If your organization also requires a copy of the codebase to be stored in SharePoint for compliance or visibility reasons, that is fine as a secondary archive. The important thing is that this copy is treated as a read-only snapshot, not a working copy. No collaborator should be pulling from it, editing files in it, or treating it as the source of truth for the project. The moment someone starts working out of the SharePoint copy instead of the GitHub repository, you have two diverging versions of the codebase and no good way to reconcile them.

On accessing data from SharePoint programmatically

There are solid options for both R and Python. In R, the {Microsoft365R} package provides a straightforward interface to SharePoint Online and OneDrive, authenticating through Azure Active Directory and allowing you to download files directly into your session without leaving a local copy on disk. In Python, Office365-REST-Python-Client covers the same ground. Both support interactive browser-based authentication, which is the safest default for day-to-day use.

That said, authentication can be a real friction point in practice. Registering an application in Azure AD (which enables the cleaner authentication flows) requires admin permissions that many data practitioners simply don't have. If that is your situation, the fallback is more manual: you sync the relevant SharePoint folder to your local machine using the OneDrive desktop client, and then reference the local synced path in your code.

This path will be different for every collaborator depending on their operating system and how they've set up their sync. The right way to handle this is to store it as an environment variable rather than hardcoding it. In R, this means adding a line like the following to your .Renviron file:

SHAREPOINT_DATA="C:/Users/yourname/YourOrg/ProjectName - Documents/data"

And in Python, adding it to a .env file (loaded with a package like python-dotenv):

SHAREPOINT_DATA="/Users/yourname/YourOrg/ProjectName - Documents/data"

Both .Renviron and .env files should be listed in your .gitignore so they never get committed to the repository.
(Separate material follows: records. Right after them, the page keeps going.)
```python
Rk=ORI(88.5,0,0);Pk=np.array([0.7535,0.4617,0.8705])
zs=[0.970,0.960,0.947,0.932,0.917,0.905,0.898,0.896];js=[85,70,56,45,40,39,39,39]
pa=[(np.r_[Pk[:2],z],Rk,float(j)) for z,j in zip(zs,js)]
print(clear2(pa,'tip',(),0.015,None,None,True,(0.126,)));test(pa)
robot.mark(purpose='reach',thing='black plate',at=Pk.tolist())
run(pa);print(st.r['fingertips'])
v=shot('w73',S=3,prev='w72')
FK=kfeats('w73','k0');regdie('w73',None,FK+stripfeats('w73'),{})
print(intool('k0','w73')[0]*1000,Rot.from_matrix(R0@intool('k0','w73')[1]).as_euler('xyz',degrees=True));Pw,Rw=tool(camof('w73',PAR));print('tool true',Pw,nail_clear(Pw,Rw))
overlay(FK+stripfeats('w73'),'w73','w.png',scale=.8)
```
Each collaborator maintains their own local copy with their own path. The code itself then references the variable rather than any specific path:

r
# R
data_path <- Sys.getenv("SHAREPOINT_DATA")
df <- readr::read_csv(file.path(data_path, "raw", "survey_2024.csv"))
python
# Python
import os
from dotenv import load_dotenv
import pandas as pd
 
load_dotenv()
data_path = os.environ["SHAREPOINT_DATA"]
df = pd.read_csv(os.path.join(data_path, "raw", "survey_2024.csv"))

Whatever approach you end up using, make sure to document it clearly in your project's README. Collaborators joining the project should know immediately where the data lives, how to get access to it, and what environment variable they need to set before the code will run. This is not optional: it is one of the most basic requirements of a portable workflow.